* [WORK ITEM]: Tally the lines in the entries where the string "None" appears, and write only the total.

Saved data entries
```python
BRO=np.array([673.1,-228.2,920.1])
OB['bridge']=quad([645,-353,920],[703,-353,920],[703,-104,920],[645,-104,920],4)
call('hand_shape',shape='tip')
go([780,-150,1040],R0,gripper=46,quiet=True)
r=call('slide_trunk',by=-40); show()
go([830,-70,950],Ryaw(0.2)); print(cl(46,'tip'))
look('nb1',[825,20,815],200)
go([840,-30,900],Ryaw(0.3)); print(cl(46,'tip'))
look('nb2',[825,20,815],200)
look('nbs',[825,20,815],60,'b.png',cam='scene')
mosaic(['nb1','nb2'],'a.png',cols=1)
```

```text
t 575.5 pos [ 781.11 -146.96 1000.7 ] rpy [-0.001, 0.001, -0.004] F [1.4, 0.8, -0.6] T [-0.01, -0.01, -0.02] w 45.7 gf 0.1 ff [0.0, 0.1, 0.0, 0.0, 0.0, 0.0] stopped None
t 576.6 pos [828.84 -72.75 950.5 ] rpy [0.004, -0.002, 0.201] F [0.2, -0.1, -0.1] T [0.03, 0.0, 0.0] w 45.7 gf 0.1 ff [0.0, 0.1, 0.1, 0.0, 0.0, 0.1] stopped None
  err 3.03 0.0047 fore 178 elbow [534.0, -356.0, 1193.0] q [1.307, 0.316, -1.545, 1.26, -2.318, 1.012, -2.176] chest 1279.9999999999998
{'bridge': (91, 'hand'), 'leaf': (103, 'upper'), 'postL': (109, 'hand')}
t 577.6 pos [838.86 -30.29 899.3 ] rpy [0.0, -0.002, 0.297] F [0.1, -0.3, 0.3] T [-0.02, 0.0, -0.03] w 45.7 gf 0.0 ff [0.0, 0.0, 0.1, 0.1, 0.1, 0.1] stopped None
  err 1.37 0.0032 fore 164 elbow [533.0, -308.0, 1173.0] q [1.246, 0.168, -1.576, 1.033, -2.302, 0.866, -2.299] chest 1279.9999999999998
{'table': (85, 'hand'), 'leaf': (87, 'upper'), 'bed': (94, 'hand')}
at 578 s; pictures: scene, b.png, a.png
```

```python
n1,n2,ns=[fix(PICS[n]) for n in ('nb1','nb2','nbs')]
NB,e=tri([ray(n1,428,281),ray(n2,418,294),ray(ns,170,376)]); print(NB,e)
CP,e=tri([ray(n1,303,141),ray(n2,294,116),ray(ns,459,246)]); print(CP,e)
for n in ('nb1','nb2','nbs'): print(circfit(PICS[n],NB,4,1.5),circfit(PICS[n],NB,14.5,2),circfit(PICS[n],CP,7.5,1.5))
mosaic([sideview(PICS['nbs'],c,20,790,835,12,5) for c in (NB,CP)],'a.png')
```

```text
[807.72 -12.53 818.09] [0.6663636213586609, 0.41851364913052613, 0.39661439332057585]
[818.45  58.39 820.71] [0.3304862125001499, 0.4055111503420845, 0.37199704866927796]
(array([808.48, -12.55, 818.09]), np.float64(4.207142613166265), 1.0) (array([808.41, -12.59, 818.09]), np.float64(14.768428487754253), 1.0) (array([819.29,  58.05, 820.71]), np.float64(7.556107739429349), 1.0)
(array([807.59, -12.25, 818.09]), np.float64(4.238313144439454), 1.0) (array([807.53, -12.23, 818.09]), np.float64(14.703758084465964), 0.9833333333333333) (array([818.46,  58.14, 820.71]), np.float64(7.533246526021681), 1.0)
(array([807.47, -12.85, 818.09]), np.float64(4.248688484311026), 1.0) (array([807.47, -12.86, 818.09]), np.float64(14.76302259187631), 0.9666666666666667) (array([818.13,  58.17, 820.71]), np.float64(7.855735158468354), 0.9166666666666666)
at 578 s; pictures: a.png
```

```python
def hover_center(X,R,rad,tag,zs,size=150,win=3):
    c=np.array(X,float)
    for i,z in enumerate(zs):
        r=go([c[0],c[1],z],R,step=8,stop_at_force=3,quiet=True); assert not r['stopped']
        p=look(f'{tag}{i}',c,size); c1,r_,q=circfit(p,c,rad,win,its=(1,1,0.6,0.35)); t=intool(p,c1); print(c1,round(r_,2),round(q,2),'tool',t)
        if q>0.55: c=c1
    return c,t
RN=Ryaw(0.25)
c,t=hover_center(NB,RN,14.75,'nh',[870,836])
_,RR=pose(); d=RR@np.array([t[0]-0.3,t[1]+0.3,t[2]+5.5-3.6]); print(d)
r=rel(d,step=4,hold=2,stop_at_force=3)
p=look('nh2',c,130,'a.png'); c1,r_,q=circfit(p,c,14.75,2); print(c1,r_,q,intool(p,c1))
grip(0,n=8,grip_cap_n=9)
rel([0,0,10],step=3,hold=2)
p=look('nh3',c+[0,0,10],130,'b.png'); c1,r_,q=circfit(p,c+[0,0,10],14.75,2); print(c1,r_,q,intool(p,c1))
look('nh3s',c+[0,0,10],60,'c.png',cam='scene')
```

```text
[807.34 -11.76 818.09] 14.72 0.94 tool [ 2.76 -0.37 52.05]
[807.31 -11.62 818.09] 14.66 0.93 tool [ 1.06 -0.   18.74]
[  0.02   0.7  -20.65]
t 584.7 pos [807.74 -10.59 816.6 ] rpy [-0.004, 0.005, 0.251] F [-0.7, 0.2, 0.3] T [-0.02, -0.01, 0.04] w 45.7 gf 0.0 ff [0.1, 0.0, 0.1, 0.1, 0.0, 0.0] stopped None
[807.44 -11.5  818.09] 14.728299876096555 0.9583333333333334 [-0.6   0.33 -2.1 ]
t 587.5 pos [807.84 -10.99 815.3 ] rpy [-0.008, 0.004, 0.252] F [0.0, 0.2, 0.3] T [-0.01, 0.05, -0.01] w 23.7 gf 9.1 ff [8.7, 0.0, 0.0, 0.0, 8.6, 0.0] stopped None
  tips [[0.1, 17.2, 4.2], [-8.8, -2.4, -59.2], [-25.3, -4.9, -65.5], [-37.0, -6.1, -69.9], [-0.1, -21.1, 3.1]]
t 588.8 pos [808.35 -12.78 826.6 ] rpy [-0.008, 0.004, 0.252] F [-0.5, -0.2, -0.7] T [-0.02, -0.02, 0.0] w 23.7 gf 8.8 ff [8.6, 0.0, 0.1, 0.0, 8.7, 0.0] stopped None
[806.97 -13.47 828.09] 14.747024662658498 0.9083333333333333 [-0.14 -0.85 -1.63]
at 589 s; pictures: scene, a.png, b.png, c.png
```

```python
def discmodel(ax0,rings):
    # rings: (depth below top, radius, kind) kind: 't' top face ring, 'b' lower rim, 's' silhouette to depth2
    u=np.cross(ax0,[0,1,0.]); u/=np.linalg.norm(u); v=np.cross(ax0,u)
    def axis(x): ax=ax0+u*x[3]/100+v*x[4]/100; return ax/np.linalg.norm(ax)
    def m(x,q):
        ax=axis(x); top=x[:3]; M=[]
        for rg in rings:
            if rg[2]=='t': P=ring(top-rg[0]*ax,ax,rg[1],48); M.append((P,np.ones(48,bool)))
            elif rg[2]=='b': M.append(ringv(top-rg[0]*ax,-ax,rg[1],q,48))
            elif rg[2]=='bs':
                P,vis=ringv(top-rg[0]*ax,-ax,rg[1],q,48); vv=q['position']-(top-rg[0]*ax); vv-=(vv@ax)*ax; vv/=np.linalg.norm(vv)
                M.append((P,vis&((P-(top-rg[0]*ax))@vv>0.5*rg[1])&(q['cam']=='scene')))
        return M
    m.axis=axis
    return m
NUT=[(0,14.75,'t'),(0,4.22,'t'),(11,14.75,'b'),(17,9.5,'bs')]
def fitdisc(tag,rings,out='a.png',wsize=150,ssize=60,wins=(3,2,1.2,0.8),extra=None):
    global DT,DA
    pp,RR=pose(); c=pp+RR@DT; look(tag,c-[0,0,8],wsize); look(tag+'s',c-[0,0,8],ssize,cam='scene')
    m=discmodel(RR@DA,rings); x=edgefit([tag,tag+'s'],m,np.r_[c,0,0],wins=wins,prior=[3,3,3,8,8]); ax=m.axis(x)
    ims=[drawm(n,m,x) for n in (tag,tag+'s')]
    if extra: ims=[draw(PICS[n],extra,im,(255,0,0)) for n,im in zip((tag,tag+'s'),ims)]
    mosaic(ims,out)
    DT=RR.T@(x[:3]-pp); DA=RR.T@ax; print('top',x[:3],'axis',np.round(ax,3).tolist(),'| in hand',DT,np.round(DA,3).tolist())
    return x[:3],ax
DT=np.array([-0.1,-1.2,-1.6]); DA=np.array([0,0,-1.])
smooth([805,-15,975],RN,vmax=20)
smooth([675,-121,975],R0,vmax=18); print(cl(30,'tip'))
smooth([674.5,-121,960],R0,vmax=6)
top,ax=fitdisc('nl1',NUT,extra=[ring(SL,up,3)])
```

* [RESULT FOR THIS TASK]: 7